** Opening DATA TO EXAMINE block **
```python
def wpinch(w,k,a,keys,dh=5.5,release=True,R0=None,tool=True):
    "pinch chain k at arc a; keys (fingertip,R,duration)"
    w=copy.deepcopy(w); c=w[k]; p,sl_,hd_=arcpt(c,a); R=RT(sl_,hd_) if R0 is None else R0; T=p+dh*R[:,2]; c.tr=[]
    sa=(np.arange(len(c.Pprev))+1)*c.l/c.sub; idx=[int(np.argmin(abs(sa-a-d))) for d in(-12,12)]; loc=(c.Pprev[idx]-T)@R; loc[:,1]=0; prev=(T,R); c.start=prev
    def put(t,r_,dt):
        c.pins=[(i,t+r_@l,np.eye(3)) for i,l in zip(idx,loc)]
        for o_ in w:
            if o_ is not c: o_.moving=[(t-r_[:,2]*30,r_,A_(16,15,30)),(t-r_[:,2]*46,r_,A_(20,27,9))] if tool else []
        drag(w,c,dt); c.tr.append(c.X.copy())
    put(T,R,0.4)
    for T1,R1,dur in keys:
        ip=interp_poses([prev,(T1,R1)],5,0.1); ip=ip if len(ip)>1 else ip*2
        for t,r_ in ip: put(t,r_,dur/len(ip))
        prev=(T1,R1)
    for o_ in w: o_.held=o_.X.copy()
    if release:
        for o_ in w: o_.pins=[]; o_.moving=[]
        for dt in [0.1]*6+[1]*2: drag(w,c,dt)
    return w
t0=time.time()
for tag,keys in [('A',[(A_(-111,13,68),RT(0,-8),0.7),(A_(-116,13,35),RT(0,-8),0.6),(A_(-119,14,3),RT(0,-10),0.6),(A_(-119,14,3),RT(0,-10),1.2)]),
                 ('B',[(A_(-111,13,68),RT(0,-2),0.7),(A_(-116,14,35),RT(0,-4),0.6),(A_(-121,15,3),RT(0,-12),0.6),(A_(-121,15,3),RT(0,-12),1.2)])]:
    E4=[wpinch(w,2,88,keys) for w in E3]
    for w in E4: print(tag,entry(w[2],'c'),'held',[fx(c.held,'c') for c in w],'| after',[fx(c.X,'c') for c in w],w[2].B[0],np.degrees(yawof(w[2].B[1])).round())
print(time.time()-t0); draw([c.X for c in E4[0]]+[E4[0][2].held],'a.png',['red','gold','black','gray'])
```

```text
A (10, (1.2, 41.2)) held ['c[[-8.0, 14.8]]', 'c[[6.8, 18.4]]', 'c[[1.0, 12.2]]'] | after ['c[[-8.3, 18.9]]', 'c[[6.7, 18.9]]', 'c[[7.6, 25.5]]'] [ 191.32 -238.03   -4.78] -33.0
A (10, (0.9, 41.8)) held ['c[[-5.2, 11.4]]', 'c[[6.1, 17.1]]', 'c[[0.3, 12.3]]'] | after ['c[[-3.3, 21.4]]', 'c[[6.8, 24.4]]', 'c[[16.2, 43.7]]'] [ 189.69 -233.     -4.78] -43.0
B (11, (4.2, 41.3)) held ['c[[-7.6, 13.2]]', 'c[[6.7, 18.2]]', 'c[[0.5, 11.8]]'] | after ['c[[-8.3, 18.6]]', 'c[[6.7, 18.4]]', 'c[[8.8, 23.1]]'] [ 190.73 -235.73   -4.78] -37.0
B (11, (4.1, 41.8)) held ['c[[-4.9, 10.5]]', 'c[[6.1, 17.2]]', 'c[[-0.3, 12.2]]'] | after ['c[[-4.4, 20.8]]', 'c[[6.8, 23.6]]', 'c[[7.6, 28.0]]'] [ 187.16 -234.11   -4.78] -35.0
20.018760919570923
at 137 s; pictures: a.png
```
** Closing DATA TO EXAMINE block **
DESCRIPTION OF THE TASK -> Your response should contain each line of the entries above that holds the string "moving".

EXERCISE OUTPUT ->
            if o_ is not c: o_.moving=[(t-r_[:,2]*30,r_,A_(16,15,30)),(t-r_[:,2]*46,r_,A_(20,27,9))] if tool else []
        for o_ in w: o_.pins=[]; o_.moving=[]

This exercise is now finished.